Só um instante, porque pelo visto não é só minha cabeça que dói, minhas mãos também. Quando olho para elas, estão roxas. Minha mão direita está enfaixada e a esquerda com um evidente hematoma que pega dos dedos até meu pulso. Manchas vermelhas de sangue coagulado de um lado a outro... Não consigo fechá-las direito. Acho que não devo mais tomar de dois Zolpidem. Talvez eu tenha vindo pra cá dormindo, ou pedi auxílio pra ela de algum jeito e ela me deixou dormir... Sei lá, não consigo me lembrar de nada, só sei que estou com vergonha.

Nem minhas roupas estou usando, já que o que cobre o meu corpo é uma camiseta grande, já cinza... e uns shorts folgados. Fizemos alguma coisa? Puta merda, não.

— Não, não... – nego comigo mesmo – não aconteceu nada.

Mentira, eu não sei o que aconteceu, mas será que ela aceitou fazer algo com alguém que estava visivelmente drogada? Ou eu só não parecia estar? Não, não devo ter feito nada, nem sob efeito de medicamentos faço alguma coisa, muito menos sem eles.

Relaxa, Morgana, você precisa se concentrar. Qual foi a última coisa que se lembra?

Cheguei em casa, estava me sentindo mal e tomei as pílulas, liguei o computador e assisti aquela apresentação. Devo ter apagado perto do penúltimo movimento, ou coisa assim, não tenho tanta certeza.

O som da chaleira chia de fundo, e olho pela janela coberta pela cortina e miçangas. Não dá pra saber que horas são, mas dá pra saber que ainda é dia, e vejo o ventilador ligado em minha direção. Bocejo ainda grogue, levanto e meus pés descalços encontram um tapeta vermelho felpudo e desligo o ventilador. O quarto tem cheiro de tinta fresca, que se intensifica sem a ventilação, e me arrasto até a sala, onde encontro Isabela de costa, colocando água quente em duas xícaras e olhando de relance enquanto me sento no sofá. Ainda estou grogue da medicação. Pensei que seria tranquilo, mas acho que bateu forte por estar muito tempo sem tomar nada.
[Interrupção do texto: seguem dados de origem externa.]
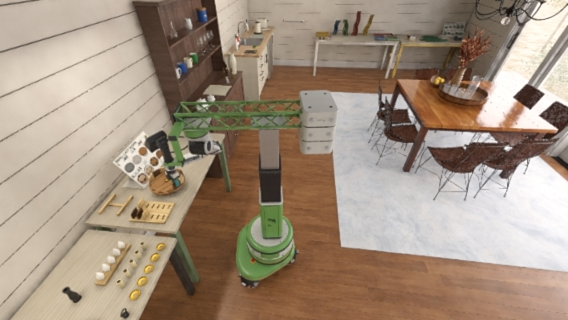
O sol entra pelas persianas, e Isabela, de calça moletom cinza e camisa de mangas azul escuro anda até mim com uma xícara, entregando-a em minhas mãos. Devo dar bom dia, boa tarde ou um pedido de desculpas formal? Ou fazer como os japoneses que, envergonhados por não conseguir cumprir uma missão, cortavam as próprias vísceras para fora? Acho que é seppuku o nome da técnica.

De primeira eu penso que é café, mas é chá. Ela deve ter lembrado que eu não tomo, mas na sua, pelo cheiro que invade o ambiente, é, daqueles fortes, sem leite e açúcar. Isabela, que usa pantufas com a face de coelhinhos – com orelhas pontudas e tudo – senta-se ao meu lado.

— Tá melhor?

Minhas bochechas queimam... Melhor do quê?
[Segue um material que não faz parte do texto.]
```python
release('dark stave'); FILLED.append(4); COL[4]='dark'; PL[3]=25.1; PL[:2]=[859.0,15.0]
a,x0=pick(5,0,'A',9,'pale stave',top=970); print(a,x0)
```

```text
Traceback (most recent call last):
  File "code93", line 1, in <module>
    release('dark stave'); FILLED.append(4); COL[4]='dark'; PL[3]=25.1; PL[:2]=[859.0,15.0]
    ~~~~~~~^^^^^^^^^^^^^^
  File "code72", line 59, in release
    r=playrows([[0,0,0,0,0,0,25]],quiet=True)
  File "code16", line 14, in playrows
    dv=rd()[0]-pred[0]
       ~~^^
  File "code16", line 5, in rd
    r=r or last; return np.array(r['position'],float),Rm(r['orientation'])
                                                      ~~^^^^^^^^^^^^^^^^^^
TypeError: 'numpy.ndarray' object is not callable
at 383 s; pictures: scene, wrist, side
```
Dou de ombros e com isso, um gole no chá, que entra devagar e esquenta meu corpo no dia mais uma vez, frio. Só que ele já fumega o suficiente de vergonha, principalmente com ela me olhando assim, e seu sorriso acanhado.

— Eu tenho muitas perguntas... – ela diz entre um e outro gole de café. Meu coração petrifica, e olho para a porta de entrada. Será que se eu correr e me trancar em casa é uma possibilidade? Mas a realidade é que fico em silêncio – Mas entendo não querer falar disso.

Saber o que aconteceu e morrer de vergonha ou morrer de curiosidade e fingir que nada aconteceu? Volto a tomar o chá, que cai perfeitamente com um estômago que se revira pelos efeitos adversos do remédio.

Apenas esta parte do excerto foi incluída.